I'm trying to make a list of disasters created by magic (stupidity, arrogance, ignorance, whatever), either intentionally or accidentally. And yes, actions of both mortals and gods do count.

I'm trying to focus mostly on the actions of Faerun entities, and could've sworn that Lathander once was involved in one (maybe from an old AD&D sourcebook)


Forgotten Realms. Death of Mystryl and Netheril. Karsus attempting apotheosis.
Forgotten Realms. Spell plague Cyric+Shar kill Mystra.

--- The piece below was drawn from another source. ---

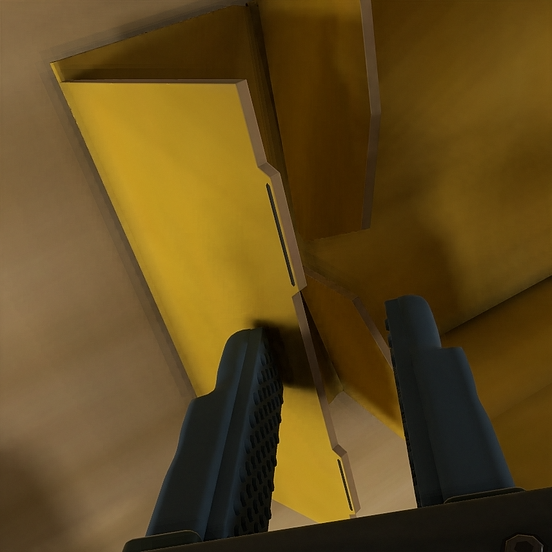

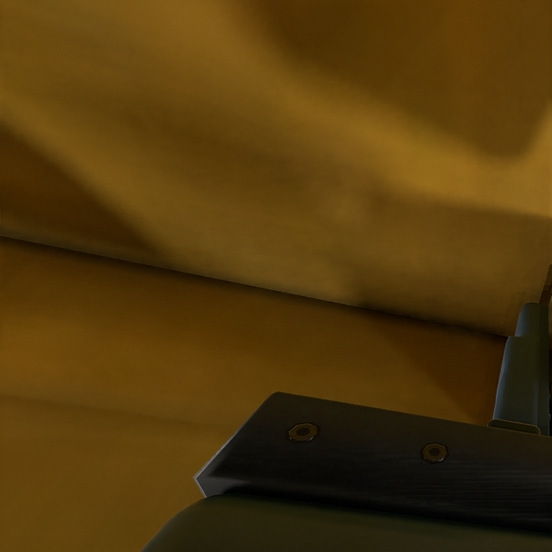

Forgotten Realms. Avatar Crisis. Ao exiles gods to the prime material, magic goes nuts.
Eberron. The Day of Mourning. End of war of 5nations.
Greyhawk. Rain of Colorless Fire. Suel ending war with Baklunish empire.
Ravenloft. Someone (Azalin?) tried to mess with whatever forces cause the realms of dread to coalesce around a core, and instead screwed it up. (Think it happened during the shift to 3.0 rules)
Forgotten Realms. The Sundering. Entire supercontinent is shattered, Evermeet/maztica/faerun etc continents created.
Forgotten Realms. Drowning of Jaamdath. Done by elves in revenge for destroyed forests.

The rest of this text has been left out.